Of course, you shouldn't disable a check step unless you know what you are doing. In this case, you should be able to decide yourself whether you need to set the nest option to TRUE or FALSE. nest should be set to TRUE when the same PSU (cluster) id is recycled in different strata.
Concretely for the IPUMS dataset, since you are using the serial variable for cluster identification and serial is unique for each household in a given sample, you may want to set nest to FALSE.
So, your survey design line would be:
ipums.design <- svydesign(id=~serial, strata=~strata, data=ipums, weights=perwt, check.strata=FALSE, nest=FALSE)
Extra advice: even after circumventing this problem you will find that the code is pretty slow unless you remap strata to a range from 1 to length(unique(ipums$strata)):
ipums$strata <- match(ipums$strata,unique(ipums$strata))
Both #Gavin and #Martin deserve credit for this answer, or at least leading me in the right direction. I'm mostly answering it separately to make it easier to read.
In the order I asked:
Yes 2^31 is a hard limit in R, though it seems to matter what type it is (which is a bit strange given it is the length of the vector, rather than the amount of memory (which I have plenty of) which is the stated problem. Do not convert strata or id variables to factors, that will just fix their length and nullify the effects of subsetting (which is the way to get around this problem).
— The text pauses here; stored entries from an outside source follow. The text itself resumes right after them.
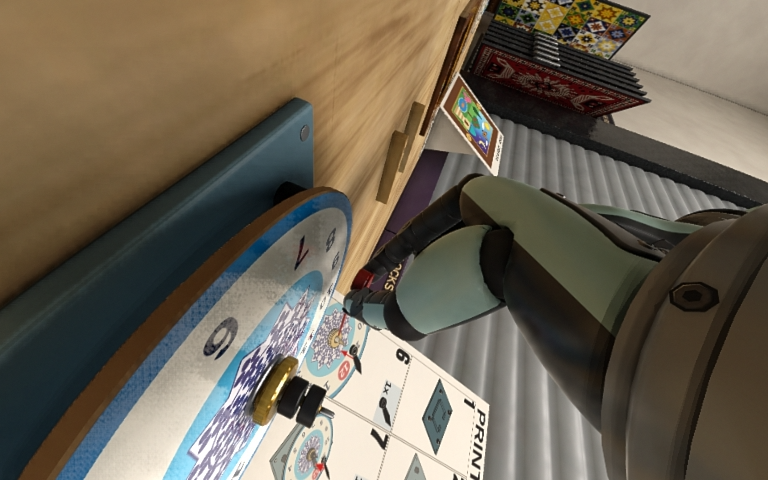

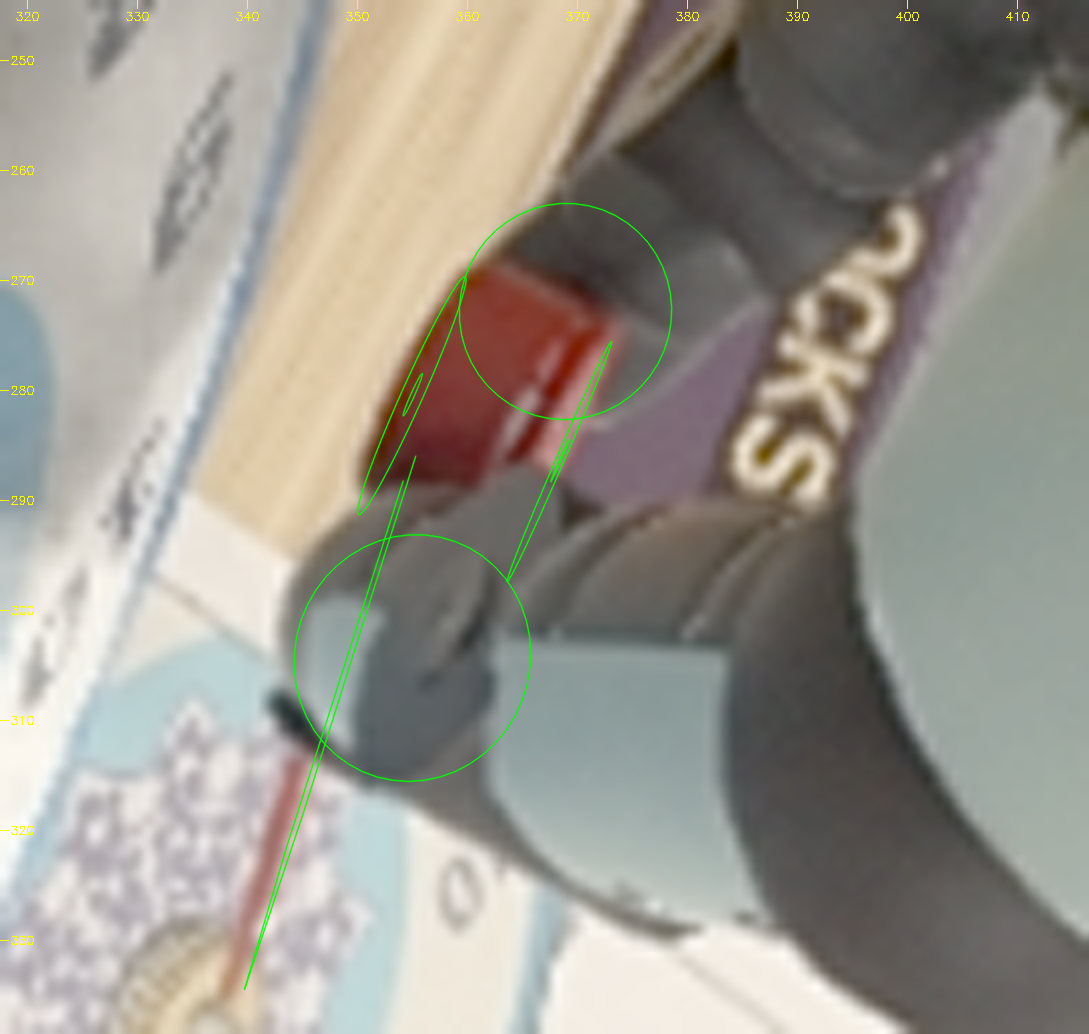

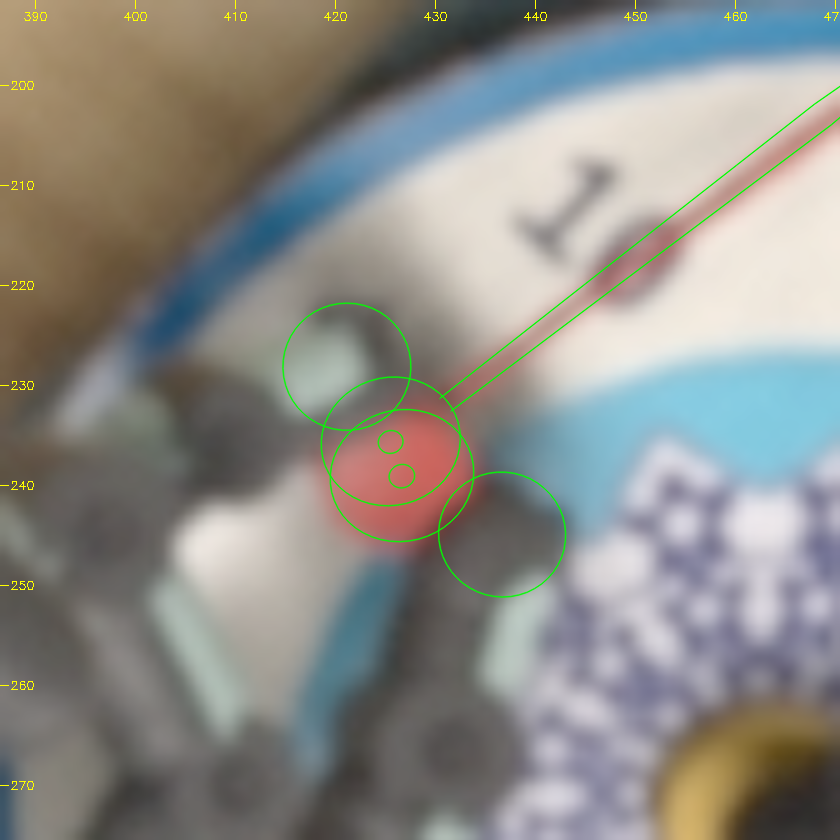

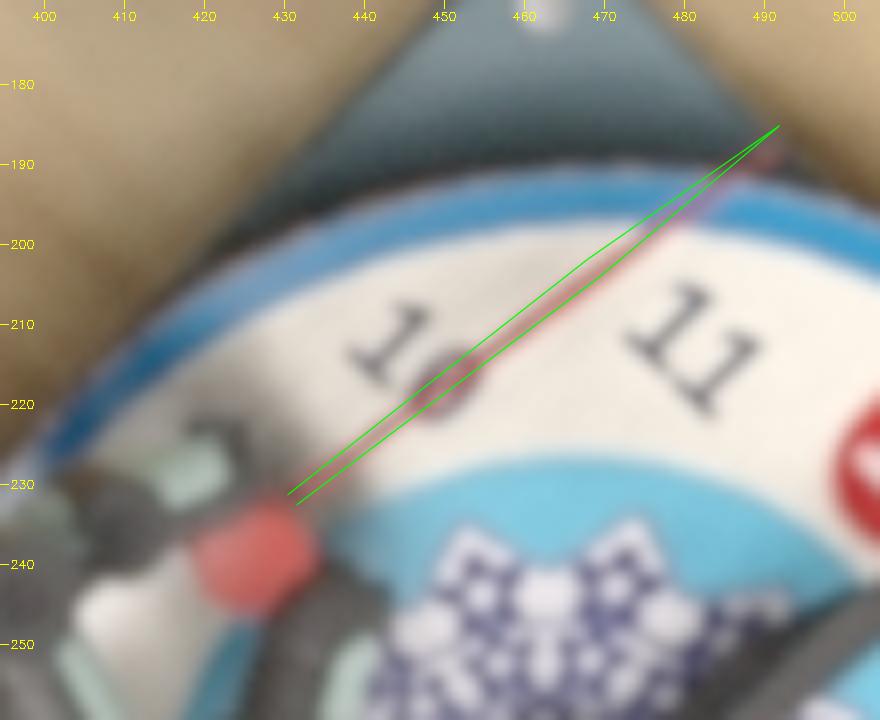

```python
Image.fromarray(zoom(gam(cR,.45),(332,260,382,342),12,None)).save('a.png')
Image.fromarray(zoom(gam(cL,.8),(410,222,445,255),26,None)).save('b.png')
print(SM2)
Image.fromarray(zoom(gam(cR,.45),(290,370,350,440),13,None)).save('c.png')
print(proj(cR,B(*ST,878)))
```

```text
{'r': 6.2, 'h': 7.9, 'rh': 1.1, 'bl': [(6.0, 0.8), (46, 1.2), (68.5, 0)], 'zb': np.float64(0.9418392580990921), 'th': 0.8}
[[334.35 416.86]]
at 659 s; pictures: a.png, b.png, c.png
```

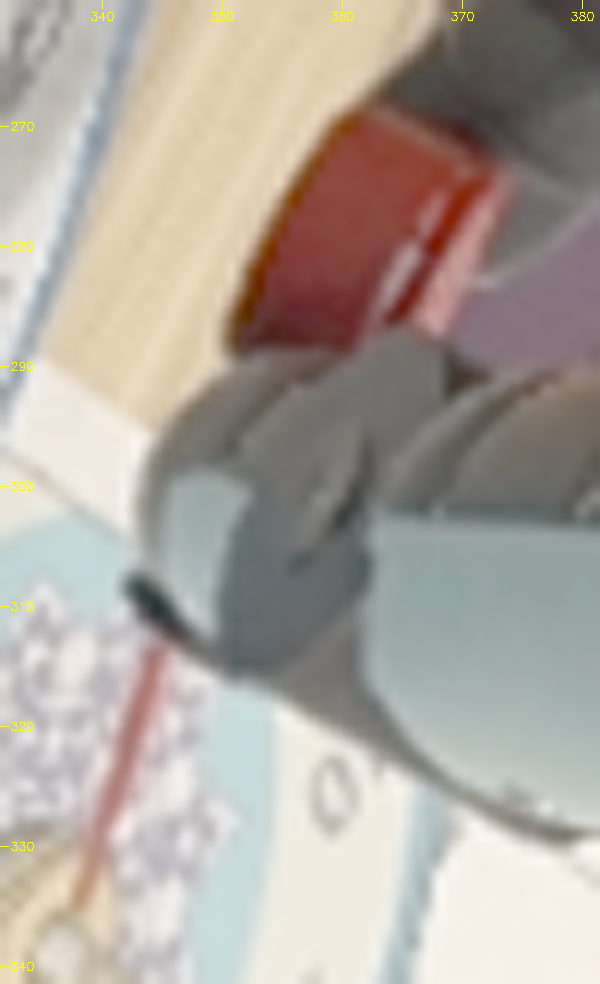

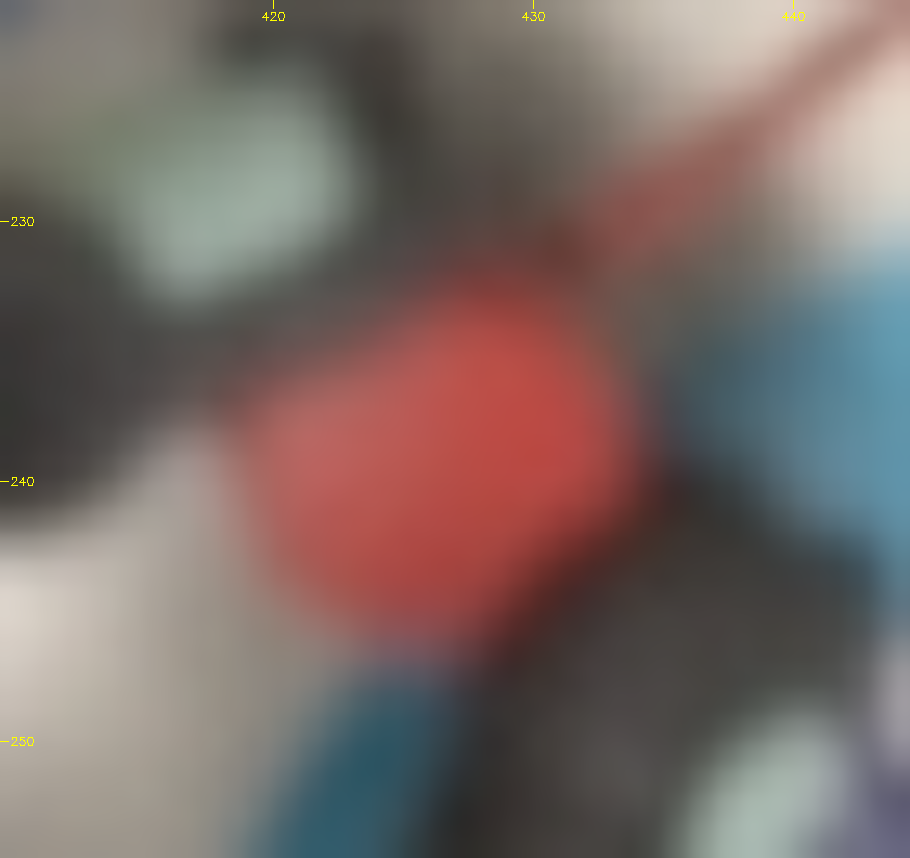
sql could probably help, provided I learn how to use it correctly. I did the following test:
library(multicore) # make svy fast!
ri.ny <- subset(ipums, statefips_num %in% c(36, 44))
ri.ny.design <- svydesign(id=~serial, weights=~perwt, strata=~strata, data=ri.ny)
svyby(~incwage, ~strata, ri.ny.design, svymean, data=ri.ny, na.rm=TRUE, multicore=TRUE)
ri <- subset(ri.ny, statefips_num==44)
ri.design <- svydesign(id=~serial, weights=~perwt, strata=~strata, data=ri)
ri.mean <- svymean(~incwage, ri.design, data=ri, na.rm=TRUE)
ny <- subset(ri.ny, statefips_num==36)
ny.design <- svydesign(id=~serial, weights=~perwt, strata=~strata, data=ny)
ny.mean <- svymean(~incwage, ny.design, data=ny, na.rm=TRUE, multicore=TRUE)
And found the means to be the same, which seems like a reasonable test.
So: in theory, provided I can split up the calculation by either using plyr or sql, the results should still be fine.
See 2.
Throwing a lot of memory at Stata definitely helps, but now I'm running into annoying formatting issues. I seem to be able to perform most of the calculation I want (much quicker and with more stability as well) but I can't figure out how to get it into the form I want. Will probably ask a separate question on this. I think the short version here is that for big survey data, Stata is much better out of the box.
In many ways yes. Trying to do analysis with data this big is not something I should have taken on lightly, and I'm far from figuring it out even now. I was using the svydesign function correctly, but I didn't really know what's going on. I have a (very slightly) better grasp now, and it's heartening to know I was generally correct about how to solve the problem. #Gavin's general suggestion of trying out small data with external results to compare to is invaluable, something I should have started ages ago. Many thanks to both #Gavin and #Martin.